Укрывшись за балдахином, я присела на скамеечку у изножья кровати и со стеснённым сердцем начала разглядывать эту странную комнату. Она была самой большой в доме и по размерам напоминала скорее зал; возможно, бабушка велела снести одну из перегородок, чтобы увеличить пространство. Стены были покрыты обоями с вытканными фигурами. Я не могла отвести глаз от изображения ребёнка с лицом, исполненным красоты, печали и кротости — это был юный Исаак, привязанный к поленнице. Обои были очень старые, траченые молью — например, выразительной фигуре Авраама недоставало глаза и поднятой руки. У стен, словно рота почётного караула, стояли кресла с высокими спинками и бархатной цветастой обивкой. Только много позже я смогла оценить красоту этих кресел и искусную резьбу по дереву ценнейших пород на других предметах мебели; но тогда, когда я впервые разглядывала эту комнату, мне казалось, что со всех шкафов и комодов на меня угрожающе смотрят разнообразные звери и сказочные существа.
Тёмные краски и мрачные углы жадно высасывали свет из двух стоящих на столе ламп. Тёмными были и ковёр под моими ногами, покрывающий почти всю комнату, и низкий деревянный потолок над головой. И лишь нагие тела на выцветших обоях возвращали тут и там неверный отблеск, да один-единственный светлый предмет парил в мягком сиянии, как прекрасная белая голубка во мраке — это был свисавший с потолка серебряный подсвечник с белыми восковыми свечами.

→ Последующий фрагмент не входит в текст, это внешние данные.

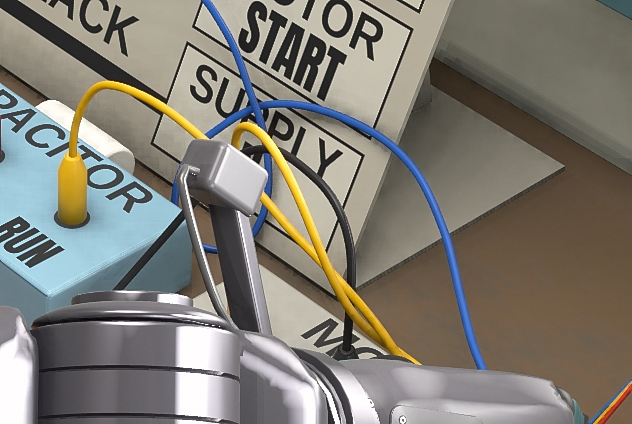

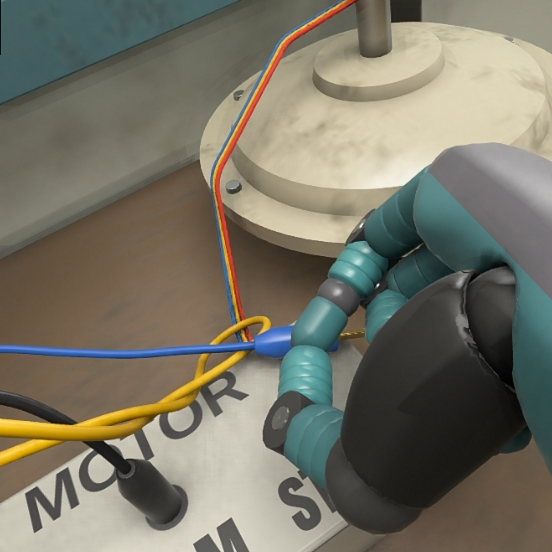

За те тоскливые часы, которые я провела в оцепенении у кровати, бабушке, казалось, стало лучше. Широко открыв глаза, она огляделась вокруг, выпила немного воды, и в этот момент к ней вернулась речь.
— Что со мной? — спросила она надломленным, совершенно изменившимся голосом. Вместо ответа Илзе склонилась над ней — я думаю, у неё от жалости перехватило горло — и заботливо и нежно отвела ей волосы со лба.